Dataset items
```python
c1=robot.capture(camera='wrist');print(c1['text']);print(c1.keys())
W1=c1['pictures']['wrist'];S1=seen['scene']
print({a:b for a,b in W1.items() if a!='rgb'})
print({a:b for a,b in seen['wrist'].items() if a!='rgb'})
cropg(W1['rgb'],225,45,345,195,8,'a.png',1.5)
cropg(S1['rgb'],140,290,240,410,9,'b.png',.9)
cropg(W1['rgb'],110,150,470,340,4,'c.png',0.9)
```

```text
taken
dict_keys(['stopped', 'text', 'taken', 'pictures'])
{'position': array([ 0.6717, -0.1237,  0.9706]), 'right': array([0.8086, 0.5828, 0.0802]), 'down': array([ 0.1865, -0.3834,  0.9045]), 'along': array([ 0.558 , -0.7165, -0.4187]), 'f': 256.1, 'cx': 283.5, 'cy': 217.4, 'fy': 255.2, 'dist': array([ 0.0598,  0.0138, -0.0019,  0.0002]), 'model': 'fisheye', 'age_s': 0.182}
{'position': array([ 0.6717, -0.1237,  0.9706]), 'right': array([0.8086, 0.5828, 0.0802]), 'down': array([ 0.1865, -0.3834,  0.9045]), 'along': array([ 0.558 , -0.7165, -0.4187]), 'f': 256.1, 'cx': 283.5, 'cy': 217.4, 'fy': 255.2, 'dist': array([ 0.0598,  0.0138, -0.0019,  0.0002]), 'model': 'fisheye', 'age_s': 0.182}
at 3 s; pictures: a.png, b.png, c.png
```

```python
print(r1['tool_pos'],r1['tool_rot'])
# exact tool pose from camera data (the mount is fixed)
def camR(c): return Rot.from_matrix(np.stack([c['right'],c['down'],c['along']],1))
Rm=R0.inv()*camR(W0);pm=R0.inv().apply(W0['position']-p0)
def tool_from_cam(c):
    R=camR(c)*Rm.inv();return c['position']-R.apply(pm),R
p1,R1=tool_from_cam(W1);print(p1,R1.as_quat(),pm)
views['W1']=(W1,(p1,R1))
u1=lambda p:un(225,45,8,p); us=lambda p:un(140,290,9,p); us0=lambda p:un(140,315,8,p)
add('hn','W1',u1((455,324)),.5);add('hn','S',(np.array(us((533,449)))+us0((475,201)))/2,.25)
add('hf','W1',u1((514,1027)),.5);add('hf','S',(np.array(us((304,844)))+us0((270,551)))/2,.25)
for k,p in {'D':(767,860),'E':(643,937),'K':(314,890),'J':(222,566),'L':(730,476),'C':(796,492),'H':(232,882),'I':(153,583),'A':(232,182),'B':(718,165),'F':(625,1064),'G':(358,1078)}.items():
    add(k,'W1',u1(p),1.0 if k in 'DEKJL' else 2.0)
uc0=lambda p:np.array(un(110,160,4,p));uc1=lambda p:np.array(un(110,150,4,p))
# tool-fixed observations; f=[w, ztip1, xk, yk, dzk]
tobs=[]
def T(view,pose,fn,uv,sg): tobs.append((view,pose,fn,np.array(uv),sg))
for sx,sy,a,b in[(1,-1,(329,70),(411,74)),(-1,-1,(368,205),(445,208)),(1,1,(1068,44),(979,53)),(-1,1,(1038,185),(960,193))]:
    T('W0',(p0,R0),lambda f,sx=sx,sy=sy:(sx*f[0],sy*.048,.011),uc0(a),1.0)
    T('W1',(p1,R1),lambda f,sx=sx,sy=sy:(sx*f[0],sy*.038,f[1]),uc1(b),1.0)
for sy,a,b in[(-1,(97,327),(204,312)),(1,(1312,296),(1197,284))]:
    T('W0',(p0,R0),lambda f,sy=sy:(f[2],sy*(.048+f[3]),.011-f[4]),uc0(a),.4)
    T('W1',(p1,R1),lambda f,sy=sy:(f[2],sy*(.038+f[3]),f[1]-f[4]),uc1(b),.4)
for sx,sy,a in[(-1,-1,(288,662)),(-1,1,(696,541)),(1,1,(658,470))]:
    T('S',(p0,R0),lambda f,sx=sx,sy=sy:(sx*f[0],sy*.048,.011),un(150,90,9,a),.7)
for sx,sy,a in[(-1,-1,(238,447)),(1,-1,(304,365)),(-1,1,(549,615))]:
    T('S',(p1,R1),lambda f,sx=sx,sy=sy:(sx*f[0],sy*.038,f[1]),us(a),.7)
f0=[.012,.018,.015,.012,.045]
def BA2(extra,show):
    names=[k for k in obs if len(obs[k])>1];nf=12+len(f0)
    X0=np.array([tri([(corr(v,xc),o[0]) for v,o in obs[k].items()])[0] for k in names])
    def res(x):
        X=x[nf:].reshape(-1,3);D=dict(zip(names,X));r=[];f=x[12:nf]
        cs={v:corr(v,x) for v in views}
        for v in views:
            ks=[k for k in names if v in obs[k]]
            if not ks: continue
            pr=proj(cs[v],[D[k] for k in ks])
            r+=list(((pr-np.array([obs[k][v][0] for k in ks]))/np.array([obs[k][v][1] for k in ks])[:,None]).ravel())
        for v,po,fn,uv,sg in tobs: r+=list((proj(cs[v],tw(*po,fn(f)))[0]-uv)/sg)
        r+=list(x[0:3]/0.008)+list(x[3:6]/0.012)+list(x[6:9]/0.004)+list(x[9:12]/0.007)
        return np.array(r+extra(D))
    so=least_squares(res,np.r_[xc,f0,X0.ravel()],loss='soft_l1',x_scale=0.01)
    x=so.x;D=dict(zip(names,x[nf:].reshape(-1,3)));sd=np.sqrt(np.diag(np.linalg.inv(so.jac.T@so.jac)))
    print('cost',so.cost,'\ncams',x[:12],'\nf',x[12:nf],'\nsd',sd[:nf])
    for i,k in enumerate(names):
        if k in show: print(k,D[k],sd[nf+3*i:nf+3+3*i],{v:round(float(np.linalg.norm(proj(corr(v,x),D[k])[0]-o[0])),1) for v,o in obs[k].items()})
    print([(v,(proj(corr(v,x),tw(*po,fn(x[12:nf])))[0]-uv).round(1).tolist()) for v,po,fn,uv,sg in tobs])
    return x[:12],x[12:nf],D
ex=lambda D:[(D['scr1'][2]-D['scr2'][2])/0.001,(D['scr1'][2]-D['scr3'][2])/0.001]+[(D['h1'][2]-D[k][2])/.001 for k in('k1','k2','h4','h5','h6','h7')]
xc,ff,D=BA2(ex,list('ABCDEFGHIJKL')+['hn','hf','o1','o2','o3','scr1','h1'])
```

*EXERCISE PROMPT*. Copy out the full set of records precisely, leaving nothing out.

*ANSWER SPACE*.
```python
c1=robot.capture(camera='wrist');print(c1['text']);print(c1.keys())
W1=c1['pictures']['wrist'];S1=seen['scene']
print({a:b for a,b in W1.items() if a!='rgb'})
print({a:b for a,b in seen['wrist'].items() if a!='rgb'})
cropg(W1['rgb'],225,45,345,195,8,'a.png',1.5)
cropg(S1['rgb'],140,290,240,410,9,'b.png',.9)
cropg(W1['rgb'],110,150,470,340,4,'c.png',0.9)
```

```text
taken
dict_keys(['stopped', 'text', 'taken', 'pictures'])
{'position': array([ 0.6717, -0.1237,  0.9706]), 'right': array([0.8086, 0.5828, 0.0802]), 'down': array([ 0.1865, -0.3834,  0.9045]), 'along': array([ 0.558 , -0.7165, -0.4187]), 'f': 256.1, 'cx': 283.5, 'cy': 217.4, 'fy': 255.2, 'dist': array([ 0.0598,  0.0138, -0.0019,  0.0002]), 'model': 'fisheye', 'age_s': 0.182}
{'position': array([ 0.6717, -0.1237,  0.9706]), 'right': array([0.8086, 0.5828, 0.0802]), 'down': array([ 0.1865, -0.3834,  0.9045]), 'along': array([ 0.558 , -0.7165, -0.4187]), 'f': 256.1, 'cx': 283.5, 'cy': 217.4, 'fy': 255.2, 'dist': array([ 0.0598,  0.0138, -0.0019,  0.0002]), 'model': 'fisheye', 'age_s': 0.182}
at 3 s; pictures: a.png, b.png, c.png
```

```python
print(r1['tool_pos'],r1['tool_rot'])
# exact tool pose from camera data (the mount is fixed)
def camR(c): return Rot.from_matrix(np.stack([c['right'],c['down'],c['along']],1))
Rm=R0.inv()*camR(W0);pm=R0.inv().apply(W0['position']-p0)
def tool_from_cam(c):
    R=camR(c)*Rm.inv();return c['position']-R.apply(pm),R
p1,R1=tool_from_cam(W1);print(p1,R1.as_quat(),pm)
views['W1']=(W1,(p1,R1))
u1=lambda p:un(225,45,8,p); us=lambda p:un(140,290,9,p); us0=lambda p:un(140,315,8,p)
add('hn','W1',u1((455,324)),.5);add('hn','S',(np.array(us((533,449)))+us0((475,201)))/2,.25)
add('hf','W1',u1((514,1027)),.5);add('hf','S',(np.array(us((304,844)))+us0((270,551)))/2,.25)
for k,p in {'D':(767,860),'E':(643,937),'K':(314,890),'J':(222,566),'L':(730,476),'C':(796,492),'H':(232,882),'I':(153,583),'A':(232,182),'B':(718,165),'F':(625,1064),'G':(358,1078)}.items():
    add(k,'W1',u1(p),1.0 if k in 'DEKJL' else 2.0)
uc0=lambda p:np.array(un(110,160,4,p));uc1=lambda p:np.array(un(110,150,4,p))
# tool-fixed observations; f=[w, ztip1, xk, yk, dzk]
tobs=[]
def T(view,pose,fn,uv,sg): tobs.append((view,pose,fn,np.array(uv),sg))
for sx,sy,a,b in[(1,-1,(329,70),(411,74)),(-1,-1,(368,205),(445,208)),(1,1,(1068,44),(979,53)),(-1,1,(1038,185),(960,193))]:
    T('W0',(p0,R0),lambda f,sx=sx,sy=sy:(sx*f[0],sy*.048,.011),uc0(a),1.0)
    T('W1',(p1,R1),lambda f,sx=sx,sy=sy:(sx*f[0],sy*.038,f[1]),uc1(b),1.0)
for sy,a,b in[(-1,(97,327),(204,312)),(1,(1312,296),(1197,284))]:
    T('W0',(p0,R0),lambda f,sy=sy:(f[2],sy*(.048+f[3]),.011-f[4]),uc0(a),.4)
    T('W1',(p1,R1),lambda f,sy=sy:(f[2],sy*(.038+f[3]),f[1]-f[4]),uc1(b),.4)
for sx,sy,a in[(-1,-1,(288,662)),(-1,1,(696,541)),(1,1,(658,470))]:
    T('S',(p0,R0),lambda f,sx=sx,sy=sy:(sx*f[0],sy*.048,.011),un(150,90,9,a),.7)
for sx,sy,a in[(-1,-1,(238,447)),(1,-1,(304,365)),(-1,1,(549,615))]:
    T('S',(p1,R1),lambda f,sx=sx,sy=sy:(sx*f[0],sy*.038,f[1]),us(a),.7)
f0=[.012,.018,.015,.012,.045]
def BA2(extra,show):
    names=[k for k in obs if len(obs[k])>1];nf=12+len(f0)
    X0=np.array([tri([(corr(v,xc),o[0]) for v,o in obs[k].items()])[0] for k in names])
    def res(x):
        X=x[nf:].reshape(-1,3);D=dict(zip(names,X));r=[];f=x[12:nf]
        cs={v:corr(v,x) for v in views}
        for v in views:
            ks=[k for k in names if v in obs[k]]
            if not ks: continue
            pr=proj(cs[v],[D[k] for k in ks])
            r+=list(((pr-np.array([obs[k][v][0] for k in ks]))/np.array([obs[k][v][1] for k in ks])[:,None]).ravel())
        for v,po,fn,uv,sg in tobs: r+=list((proj(cs[v],tw(*po,fn(f)))[0]-uv)/sg)
        r+=list(x[0:3]/0.008)+list(x[3:6]/0.012)+list(x[6:9]/0.004)+list(x[9:12]/0.007)
        return np.array(r+extra(D))
    so=least_squares(res,np.r_[xc,f0,X0.ravel()],loss='soft_l1',x_scale=0.01)
    x=so.x;D=dict(zip(names,x[nf:].reshape(-1,3)));sd=np.sqrt(np.diag(np.linalg.inv(so.jac.T@so.jac)))
    print('cost',so.cost,'\ncams',x[:12],'\nf',x[12:nf],'\nsd',sd[:nf])
    for i,k in enumerate(names):
        if k in show: print(k,D[k],sd[nf+3*i:nf+3+3*i],{v:round(float(np.linalg.norm(proj(corr(v,x),D[k])[0]-o[0])),1) for v,o in obs[k].items()})
    print([(v,(proj(corr(v,x),tw(*po,fn(x[12:nf])))[0]-uv).round(1).tolist()) for v,po,fn,uv,sg in tobs])
    return x[:12],x[12:nf],D
ex=lambda D:[(D['scr1'][2]-D['scr2'][2])/0.001,(D['scr1'][2]-D['scr3'][2])/0.001]+[(D['h1'][2]-D[k][2])/.001 for k in('k1','k2','h4','h5','h6','h7')]
xc,ff,D=BA2(ex,list('ABCDEFGHIJKL')+['hn','hf','o1','o2','o3','scr1','h1'])
```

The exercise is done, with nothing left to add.